Skyler Tompkins shares Ice Road Challenge fat biking story
Jesse Bonello - Staff Writer
Lifelong Sioux Lookout resident Skyler Tompkins joined participants in fat biking across the winter road from Red Lake to Pikangikum during this year’s Ice Road Challenge on Feb. 7.
“It was more of a fundraising event for the Pikangikum Youth Mountain Bike Program. New Hope Community Bikes teamed up with the OPP and they got a bike program going in Pikangikum for the youth. They have one of those shipping container bike shops up there, and they’ve been running the program for two years already. They employ the youth in Pikangikum to fix up old bikes and they lend them out. The program was to raise money to bring them ten new fat bikes and also to keep their program running for two additional years, and that’s employing the youth to actually run the program,” said Tompkins.

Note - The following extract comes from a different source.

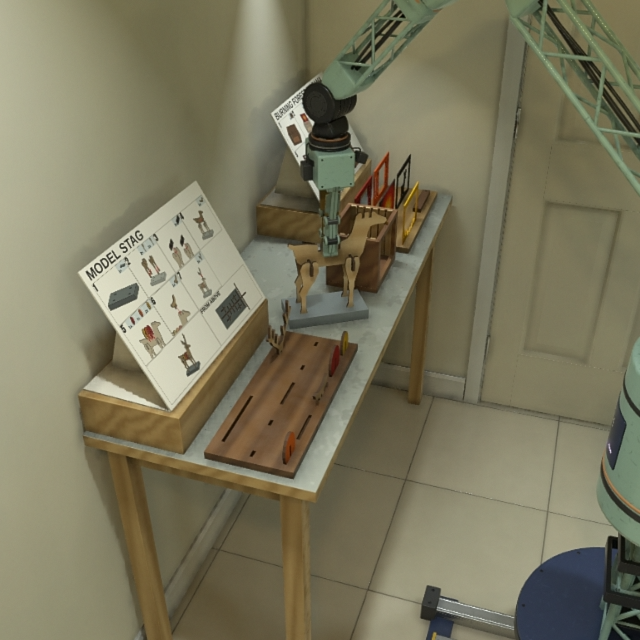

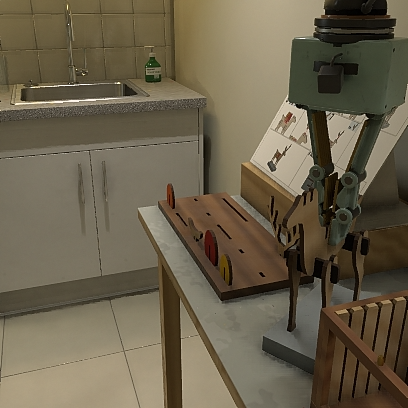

New Hope Community Bikes’ website reads, “In April 2018, team members travelled to Pikangikum to teach repair skills to youth that would operate the shipping container bike shop. Eight youth participated in 12 hours of training and learned how to adjust gears and brakes, rebuild bearing systems, true wheels and complete bicycle safety checks… The first summer for the shipping container bike shop was a huge success. Bikes were signed out over 400 times, three kilometres of new mountain bike trails were built and the youth took leadership to really make the program their own… From 2017 to 2018, the number of bikes seen in the community grew as there were new places to ride and a place to maintain them.”
Tompkins was one of 43 cyclists who took part in the ride. Despite the cold temperatures, participants biked over 80 kilometres that day and over 100 kilometres total.

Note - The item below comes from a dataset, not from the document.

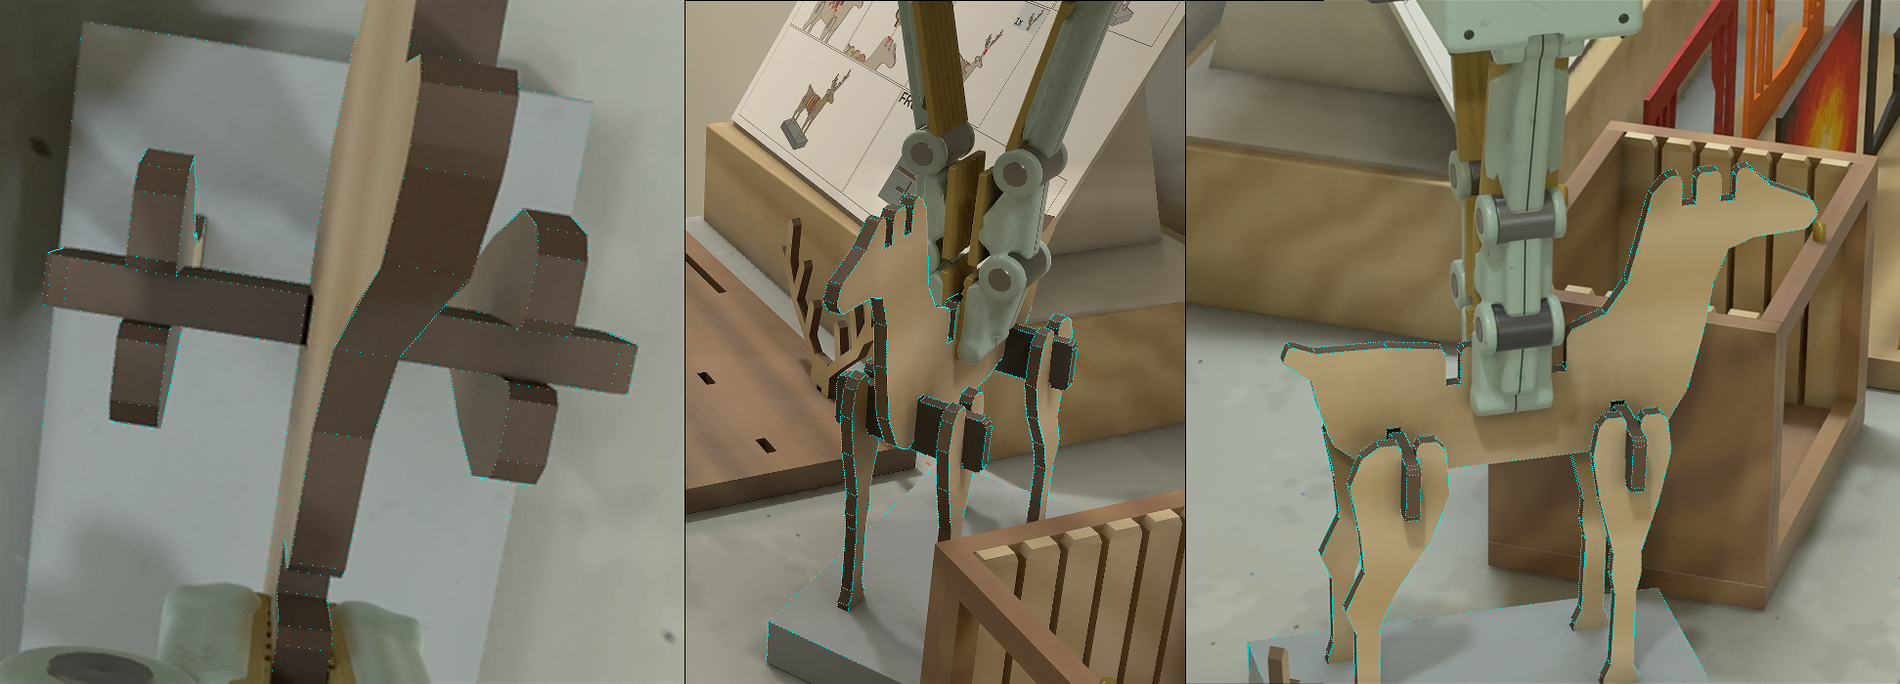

“Because of the weather, it was around minus-33 that day, they did it a little bit different. We did a 22 kilometre ride around Red Lake, which took around an hour and a half. A lot of people came from southern Ontario so it let the guys get a taste of it and dial in their gear better. We left from a checkpoint because by then we were leaving later. We ended up doing 87 kilometres that day… The next day we got dropped off at the checkpoint and rode the rest of the way back into Red Lake,” said Tompkins.
After getting his fat bike last year, Tompkins took to Facebook where he found a group and saw the event posted shortly after. He said he prepared himself for the long-distance ride, which was a new experience for him.
“I just got my fat (bike) last year, but I have 3500 kilometres on it… This was the first event I’ve ever really been a part of. I decided to look up an Ontario fat bike group page on Facebook. I found one, joined it, and I saw the posting for this event two days later. I saw the ride was leaving Red Lake so I thought that was pretty close and I could do it,” he said.
“When I signed up for it in December I started training… I did some 55 kilometre rides, but I didn’t have time to do a full 110 kilometre ride. I felt pretty good though and I was really prepared for it. I got 675 kilometres in January preparing for it,” he added.
The Ice Road Challenge had a fundraising goal of $30,000. The fundraiser is currently sitting at just over $53,000, and the campaign doesn’t end until March 2.